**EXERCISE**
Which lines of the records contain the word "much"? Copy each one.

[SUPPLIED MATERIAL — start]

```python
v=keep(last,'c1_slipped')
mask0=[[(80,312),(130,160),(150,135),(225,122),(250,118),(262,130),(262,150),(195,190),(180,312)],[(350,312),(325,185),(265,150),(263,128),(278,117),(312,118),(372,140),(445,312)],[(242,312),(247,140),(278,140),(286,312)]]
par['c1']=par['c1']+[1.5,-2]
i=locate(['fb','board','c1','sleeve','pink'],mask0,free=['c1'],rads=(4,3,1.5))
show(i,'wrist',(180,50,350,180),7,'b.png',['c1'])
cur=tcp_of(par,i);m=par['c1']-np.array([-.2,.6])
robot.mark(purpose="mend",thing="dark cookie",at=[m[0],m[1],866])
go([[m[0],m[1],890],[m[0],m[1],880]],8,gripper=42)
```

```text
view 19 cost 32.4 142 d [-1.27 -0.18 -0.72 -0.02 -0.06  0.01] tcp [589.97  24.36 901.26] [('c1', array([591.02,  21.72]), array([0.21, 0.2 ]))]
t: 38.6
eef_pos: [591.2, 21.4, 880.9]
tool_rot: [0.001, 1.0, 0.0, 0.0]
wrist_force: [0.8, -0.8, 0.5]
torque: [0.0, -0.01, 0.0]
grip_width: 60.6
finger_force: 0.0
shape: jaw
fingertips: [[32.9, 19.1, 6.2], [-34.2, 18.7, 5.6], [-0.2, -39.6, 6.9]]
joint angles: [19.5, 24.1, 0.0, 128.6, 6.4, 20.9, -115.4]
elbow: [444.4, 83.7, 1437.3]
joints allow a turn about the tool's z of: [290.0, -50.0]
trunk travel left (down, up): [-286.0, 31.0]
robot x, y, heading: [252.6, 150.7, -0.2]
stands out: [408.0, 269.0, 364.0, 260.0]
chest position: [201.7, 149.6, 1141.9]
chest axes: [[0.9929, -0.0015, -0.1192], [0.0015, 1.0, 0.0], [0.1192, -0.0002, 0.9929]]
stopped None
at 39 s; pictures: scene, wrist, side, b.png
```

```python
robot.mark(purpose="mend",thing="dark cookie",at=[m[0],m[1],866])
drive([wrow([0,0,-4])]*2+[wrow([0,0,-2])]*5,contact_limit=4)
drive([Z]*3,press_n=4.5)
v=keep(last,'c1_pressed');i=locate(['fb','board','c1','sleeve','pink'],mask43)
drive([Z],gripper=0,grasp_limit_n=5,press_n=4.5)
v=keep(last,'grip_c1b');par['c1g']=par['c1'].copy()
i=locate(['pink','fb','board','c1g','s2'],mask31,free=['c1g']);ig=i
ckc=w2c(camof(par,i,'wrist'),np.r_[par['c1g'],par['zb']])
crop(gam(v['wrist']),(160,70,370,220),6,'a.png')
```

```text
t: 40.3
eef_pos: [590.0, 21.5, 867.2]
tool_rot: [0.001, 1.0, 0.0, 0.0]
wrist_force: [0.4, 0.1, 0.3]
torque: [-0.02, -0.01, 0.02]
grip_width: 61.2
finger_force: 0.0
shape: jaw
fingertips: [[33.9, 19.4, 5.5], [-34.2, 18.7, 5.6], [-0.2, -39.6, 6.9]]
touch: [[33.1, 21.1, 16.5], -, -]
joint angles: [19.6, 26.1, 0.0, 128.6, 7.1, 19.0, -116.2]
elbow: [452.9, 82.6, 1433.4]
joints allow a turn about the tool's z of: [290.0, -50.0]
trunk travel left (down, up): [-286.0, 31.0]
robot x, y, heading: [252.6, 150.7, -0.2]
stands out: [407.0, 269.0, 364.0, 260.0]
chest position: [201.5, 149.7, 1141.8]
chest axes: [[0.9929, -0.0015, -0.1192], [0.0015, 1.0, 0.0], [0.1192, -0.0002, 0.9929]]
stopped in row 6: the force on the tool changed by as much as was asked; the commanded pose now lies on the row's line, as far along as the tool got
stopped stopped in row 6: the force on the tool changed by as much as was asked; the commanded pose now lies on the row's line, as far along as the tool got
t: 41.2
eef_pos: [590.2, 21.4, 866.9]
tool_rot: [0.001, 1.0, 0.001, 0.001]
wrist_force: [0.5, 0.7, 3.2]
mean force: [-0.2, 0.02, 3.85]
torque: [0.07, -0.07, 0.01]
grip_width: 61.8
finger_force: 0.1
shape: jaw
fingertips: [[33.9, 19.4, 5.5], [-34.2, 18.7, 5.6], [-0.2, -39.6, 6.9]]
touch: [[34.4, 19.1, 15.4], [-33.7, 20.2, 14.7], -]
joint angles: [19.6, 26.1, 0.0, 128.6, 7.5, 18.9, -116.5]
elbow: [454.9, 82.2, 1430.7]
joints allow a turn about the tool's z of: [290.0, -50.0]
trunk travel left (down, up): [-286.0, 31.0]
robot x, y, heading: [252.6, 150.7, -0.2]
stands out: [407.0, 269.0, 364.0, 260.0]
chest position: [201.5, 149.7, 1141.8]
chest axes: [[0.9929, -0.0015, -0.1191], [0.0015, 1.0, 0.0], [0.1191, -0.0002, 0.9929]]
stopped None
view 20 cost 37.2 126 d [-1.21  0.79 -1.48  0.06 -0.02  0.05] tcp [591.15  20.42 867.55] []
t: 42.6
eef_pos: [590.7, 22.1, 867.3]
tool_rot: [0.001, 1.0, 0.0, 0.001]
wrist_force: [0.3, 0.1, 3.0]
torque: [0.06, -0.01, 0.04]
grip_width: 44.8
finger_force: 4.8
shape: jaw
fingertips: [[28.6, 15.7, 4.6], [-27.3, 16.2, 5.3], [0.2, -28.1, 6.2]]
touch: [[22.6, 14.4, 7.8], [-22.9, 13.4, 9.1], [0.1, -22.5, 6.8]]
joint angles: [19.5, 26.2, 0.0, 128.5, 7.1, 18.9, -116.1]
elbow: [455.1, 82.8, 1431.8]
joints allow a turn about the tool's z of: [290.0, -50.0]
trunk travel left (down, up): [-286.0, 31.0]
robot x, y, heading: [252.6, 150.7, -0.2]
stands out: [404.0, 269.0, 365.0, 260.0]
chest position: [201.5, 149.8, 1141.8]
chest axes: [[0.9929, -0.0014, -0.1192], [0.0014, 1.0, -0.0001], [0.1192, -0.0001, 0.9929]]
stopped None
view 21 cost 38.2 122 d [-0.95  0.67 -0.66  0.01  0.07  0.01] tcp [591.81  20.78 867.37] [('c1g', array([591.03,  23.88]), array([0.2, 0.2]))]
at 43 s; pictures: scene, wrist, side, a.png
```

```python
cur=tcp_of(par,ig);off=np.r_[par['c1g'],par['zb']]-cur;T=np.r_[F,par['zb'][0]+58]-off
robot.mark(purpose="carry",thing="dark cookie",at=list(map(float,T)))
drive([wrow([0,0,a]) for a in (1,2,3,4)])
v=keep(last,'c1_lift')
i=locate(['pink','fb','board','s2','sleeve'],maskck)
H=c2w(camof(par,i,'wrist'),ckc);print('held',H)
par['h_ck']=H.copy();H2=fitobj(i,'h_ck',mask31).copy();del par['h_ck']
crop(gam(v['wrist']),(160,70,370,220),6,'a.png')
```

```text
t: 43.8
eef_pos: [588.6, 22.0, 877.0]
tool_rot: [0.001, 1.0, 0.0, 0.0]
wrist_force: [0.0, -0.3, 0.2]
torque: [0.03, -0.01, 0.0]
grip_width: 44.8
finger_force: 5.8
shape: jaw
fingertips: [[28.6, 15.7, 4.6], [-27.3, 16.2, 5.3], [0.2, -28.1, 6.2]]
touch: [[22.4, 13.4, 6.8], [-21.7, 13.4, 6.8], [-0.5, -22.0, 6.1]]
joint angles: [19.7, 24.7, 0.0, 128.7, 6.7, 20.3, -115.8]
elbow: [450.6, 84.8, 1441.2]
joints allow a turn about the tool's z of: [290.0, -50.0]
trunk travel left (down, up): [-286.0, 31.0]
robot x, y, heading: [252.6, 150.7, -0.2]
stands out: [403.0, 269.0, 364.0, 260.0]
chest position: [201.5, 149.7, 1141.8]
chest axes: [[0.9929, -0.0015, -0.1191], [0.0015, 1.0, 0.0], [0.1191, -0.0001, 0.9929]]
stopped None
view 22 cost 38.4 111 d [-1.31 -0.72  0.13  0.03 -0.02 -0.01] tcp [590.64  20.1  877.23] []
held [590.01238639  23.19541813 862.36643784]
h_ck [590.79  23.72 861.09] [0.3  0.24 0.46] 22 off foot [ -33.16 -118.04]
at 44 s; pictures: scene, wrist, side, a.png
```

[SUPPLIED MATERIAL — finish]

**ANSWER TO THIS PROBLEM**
stopped in row 6: the force on the tool changed by as much as was asked; the commanded pose now lies on the row's line, as far along as the tool got
stopped stopped in row 6: the force on the tool changed by as much as was asked; the commanded pose now lies on the row's line, as far along as the tool got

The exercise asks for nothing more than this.